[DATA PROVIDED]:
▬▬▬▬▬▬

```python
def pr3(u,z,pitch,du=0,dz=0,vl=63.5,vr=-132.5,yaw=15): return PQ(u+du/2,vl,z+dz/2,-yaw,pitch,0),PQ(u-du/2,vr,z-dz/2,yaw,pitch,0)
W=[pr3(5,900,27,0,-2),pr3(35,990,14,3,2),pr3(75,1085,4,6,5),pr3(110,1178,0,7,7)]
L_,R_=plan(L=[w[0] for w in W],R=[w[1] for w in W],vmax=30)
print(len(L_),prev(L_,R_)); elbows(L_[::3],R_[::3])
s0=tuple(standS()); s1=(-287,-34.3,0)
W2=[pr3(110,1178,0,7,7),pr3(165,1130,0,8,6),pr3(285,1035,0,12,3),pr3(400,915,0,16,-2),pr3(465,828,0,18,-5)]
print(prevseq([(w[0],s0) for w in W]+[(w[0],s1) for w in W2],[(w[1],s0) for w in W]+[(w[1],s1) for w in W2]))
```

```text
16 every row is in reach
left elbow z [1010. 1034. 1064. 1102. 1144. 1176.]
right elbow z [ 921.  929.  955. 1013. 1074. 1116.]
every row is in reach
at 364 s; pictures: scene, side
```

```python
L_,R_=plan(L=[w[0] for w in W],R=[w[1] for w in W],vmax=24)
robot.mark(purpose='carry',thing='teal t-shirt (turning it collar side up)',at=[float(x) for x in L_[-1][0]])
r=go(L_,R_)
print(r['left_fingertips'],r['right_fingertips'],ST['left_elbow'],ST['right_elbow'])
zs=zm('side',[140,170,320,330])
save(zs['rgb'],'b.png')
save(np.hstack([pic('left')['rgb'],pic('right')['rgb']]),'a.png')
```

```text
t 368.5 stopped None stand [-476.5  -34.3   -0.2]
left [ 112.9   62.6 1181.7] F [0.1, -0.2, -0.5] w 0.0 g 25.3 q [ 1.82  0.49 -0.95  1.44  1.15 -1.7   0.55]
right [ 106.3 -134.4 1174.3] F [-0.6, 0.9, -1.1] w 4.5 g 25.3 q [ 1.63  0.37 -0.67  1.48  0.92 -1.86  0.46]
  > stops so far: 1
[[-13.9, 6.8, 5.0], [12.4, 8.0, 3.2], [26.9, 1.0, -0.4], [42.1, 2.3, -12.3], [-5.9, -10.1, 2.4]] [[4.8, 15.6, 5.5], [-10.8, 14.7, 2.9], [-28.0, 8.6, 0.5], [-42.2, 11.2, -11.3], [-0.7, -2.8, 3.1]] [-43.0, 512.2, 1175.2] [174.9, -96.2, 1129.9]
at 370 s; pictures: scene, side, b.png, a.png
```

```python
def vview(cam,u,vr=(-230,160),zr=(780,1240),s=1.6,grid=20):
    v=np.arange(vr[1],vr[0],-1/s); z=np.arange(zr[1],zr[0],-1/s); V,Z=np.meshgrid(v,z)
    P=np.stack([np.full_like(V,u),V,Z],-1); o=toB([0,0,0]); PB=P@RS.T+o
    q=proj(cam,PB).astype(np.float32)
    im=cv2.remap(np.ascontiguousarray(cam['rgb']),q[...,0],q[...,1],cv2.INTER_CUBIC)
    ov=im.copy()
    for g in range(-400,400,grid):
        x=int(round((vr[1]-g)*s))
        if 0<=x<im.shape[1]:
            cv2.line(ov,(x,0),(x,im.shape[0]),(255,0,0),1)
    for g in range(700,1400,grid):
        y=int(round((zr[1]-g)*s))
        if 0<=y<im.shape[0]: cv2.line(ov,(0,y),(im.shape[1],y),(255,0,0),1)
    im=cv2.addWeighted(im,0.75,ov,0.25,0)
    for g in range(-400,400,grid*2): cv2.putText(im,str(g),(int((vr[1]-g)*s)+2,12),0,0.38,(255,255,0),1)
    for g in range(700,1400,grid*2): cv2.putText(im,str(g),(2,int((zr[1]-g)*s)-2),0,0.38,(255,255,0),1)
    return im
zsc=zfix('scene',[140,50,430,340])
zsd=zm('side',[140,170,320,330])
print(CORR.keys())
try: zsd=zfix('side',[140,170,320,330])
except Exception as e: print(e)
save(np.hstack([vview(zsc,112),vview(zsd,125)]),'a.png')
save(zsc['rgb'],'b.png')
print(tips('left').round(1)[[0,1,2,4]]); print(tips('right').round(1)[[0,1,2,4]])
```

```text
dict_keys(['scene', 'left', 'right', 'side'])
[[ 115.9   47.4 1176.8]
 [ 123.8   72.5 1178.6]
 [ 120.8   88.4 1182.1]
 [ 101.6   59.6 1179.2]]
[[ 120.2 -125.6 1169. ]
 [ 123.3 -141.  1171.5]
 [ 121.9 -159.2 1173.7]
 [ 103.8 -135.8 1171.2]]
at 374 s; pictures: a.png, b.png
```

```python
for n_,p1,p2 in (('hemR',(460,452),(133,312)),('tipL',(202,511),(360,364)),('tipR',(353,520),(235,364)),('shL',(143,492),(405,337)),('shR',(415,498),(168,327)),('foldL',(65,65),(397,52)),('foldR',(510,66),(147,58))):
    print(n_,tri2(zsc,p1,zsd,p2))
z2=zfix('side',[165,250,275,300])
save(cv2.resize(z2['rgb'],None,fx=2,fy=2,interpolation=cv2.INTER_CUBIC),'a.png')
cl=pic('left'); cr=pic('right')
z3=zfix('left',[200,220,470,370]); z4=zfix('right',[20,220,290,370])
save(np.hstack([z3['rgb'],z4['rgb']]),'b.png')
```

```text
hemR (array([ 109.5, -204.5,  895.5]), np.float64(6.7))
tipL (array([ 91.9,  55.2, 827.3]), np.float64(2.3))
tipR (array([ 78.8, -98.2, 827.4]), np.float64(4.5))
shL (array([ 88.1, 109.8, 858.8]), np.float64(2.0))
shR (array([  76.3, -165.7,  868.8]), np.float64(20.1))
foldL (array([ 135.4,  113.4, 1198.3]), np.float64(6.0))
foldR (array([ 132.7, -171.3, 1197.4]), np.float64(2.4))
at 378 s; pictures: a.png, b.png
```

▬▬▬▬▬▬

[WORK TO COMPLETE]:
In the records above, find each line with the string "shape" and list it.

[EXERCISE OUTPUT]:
        if 0<=x<im.shape[1]:
            cv2.line(ov,(x,0),(x,im.shape[0]),(255,0,0),1)
        if 0<=y<im.shape[0]: cv2.line(ov,(0,y),(im.shape[1],y),(255,0,0),1)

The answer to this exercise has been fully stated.